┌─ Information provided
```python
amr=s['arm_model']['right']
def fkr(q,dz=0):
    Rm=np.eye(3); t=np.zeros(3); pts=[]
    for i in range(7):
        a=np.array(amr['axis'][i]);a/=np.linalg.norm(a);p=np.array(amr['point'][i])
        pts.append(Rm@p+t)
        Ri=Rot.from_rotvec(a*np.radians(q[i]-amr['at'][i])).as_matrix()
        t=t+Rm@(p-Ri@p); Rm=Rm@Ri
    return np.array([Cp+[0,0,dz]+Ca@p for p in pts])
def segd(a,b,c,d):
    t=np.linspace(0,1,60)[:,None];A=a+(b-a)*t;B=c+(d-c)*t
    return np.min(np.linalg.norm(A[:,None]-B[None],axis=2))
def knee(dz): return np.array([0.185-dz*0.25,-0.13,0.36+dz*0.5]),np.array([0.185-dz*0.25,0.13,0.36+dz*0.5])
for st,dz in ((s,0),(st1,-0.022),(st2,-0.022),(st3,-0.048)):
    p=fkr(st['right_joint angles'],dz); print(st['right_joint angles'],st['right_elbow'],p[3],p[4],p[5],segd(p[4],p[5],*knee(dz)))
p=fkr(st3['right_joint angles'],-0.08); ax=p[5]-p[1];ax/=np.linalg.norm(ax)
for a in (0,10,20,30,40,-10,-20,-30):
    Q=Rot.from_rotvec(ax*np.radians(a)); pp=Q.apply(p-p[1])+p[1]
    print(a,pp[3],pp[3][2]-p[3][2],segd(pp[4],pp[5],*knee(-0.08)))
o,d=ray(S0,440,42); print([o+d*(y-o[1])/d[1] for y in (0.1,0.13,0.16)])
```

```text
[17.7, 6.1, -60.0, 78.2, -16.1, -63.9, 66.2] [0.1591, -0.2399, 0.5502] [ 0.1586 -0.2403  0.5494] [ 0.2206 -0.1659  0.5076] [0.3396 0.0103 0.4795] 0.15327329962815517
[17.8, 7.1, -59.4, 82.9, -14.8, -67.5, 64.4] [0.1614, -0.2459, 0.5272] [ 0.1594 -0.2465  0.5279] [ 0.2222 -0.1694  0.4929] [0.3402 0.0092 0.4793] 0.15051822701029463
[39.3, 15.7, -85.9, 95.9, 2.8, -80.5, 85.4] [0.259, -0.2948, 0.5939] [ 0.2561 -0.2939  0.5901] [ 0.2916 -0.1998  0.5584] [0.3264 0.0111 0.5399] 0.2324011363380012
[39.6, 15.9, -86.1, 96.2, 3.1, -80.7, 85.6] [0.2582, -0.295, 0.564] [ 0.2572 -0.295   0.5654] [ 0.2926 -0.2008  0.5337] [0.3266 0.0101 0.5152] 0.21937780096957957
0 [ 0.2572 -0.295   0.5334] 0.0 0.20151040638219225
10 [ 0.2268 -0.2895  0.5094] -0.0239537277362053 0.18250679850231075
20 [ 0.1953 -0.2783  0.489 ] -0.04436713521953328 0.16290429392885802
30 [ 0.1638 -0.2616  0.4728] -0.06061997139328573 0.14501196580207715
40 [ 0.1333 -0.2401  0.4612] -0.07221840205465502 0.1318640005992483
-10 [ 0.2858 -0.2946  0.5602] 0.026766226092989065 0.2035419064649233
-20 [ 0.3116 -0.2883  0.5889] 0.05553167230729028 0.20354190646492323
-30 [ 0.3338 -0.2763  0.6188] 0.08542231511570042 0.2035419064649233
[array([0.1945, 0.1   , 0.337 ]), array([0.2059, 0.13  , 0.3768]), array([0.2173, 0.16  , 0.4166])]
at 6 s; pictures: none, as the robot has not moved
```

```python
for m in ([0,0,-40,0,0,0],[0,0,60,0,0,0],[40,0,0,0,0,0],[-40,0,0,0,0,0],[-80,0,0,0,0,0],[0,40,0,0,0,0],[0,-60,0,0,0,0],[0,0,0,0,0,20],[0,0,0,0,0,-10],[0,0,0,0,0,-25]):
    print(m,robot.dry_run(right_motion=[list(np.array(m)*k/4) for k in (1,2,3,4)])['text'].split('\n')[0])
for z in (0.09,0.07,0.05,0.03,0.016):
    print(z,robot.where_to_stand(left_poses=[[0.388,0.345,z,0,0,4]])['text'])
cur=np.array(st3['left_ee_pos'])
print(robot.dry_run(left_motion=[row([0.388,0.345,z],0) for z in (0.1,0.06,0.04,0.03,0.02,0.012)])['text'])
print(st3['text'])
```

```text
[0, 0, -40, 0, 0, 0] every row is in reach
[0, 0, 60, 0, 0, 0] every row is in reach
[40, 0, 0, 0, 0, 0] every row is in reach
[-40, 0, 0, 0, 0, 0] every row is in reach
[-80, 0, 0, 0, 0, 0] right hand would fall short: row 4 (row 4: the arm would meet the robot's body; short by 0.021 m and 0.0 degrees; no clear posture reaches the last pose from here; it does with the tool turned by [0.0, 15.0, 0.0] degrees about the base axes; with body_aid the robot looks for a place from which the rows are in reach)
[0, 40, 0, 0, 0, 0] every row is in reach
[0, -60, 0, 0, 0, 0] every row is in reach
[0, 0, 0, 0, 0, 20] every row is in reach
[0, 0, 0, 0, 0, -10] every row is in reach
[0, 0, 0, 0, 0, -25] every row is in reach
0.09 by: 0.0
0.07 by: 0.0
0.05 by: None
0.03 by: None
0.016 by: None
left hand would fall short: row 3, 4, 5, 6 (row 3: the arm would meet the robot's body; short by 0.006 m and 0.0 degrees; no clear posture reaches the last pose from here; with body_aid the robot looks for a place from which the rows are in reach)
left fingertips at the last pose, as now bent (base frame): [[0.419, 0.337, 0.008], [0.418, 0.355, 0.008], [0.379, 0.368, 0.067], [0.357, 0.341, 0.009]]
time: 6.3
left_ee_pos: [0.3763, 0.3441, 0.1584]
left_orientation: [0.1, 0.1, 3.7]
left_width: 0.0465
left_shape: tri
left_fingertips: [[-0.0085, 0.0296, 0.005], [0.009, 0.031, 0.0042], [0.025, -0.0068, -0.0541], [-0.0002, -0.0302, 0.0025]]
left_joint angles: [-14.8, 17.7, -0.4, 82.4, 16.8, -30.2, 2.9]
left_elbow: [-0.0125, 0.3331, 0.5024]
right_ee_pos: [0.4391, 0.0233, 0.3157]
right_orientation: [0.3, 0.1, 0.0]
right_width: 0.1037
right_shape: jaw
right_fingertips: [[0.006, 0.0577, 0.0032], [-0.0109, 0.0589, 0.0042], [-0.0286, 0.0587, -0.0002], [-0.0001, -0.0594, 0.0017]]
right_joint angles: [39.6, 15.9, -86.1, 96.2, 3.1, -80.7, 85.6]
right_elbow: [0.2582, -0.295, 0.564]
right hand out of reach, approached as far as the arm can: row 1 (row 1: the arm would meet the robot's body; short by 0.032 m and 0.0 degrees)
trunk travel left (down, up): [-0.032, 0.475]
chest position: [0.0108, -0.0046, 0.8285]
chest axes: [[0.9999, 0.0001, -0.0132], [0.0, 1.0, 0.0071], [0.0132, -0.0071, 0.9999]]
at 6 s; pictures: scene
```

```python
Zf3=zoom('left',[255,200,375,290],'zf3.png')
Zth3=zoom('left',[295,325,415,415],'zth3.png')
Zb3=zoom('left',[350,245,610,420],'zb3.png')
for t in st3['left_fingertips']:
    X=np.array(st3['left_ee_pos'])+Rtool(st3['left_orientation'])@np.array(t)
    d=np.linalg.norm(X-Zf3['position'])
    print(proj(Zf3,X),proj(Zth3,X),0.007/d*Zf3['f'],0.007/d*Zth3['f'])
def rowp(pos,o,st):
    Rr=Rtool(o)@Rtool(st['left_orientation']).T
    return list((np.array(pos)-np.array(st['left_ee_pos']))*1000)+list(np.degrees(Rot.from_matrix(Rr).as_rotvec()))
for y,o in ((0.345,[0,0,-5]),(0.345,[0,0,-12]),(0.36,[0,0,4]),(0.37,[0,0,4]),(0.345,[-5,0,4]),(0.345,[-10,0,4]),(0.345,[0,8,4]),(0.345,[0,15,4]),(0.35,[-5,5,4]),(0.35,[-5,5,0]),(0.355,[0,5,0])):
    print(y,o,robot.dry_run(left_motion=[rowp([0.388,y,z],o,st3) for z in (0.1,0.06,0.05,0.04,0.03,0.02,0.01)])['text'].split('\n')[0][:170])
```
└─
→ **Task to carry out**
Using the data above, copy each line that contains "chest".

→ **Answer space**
chest position: [0.0108, -0.0046, 0.8285]
chest axes: [[0.9999, 0.0001, -0.0132], [0.0, 1.0, 0.0071], [0.0132, -0.0071, 0.9999]]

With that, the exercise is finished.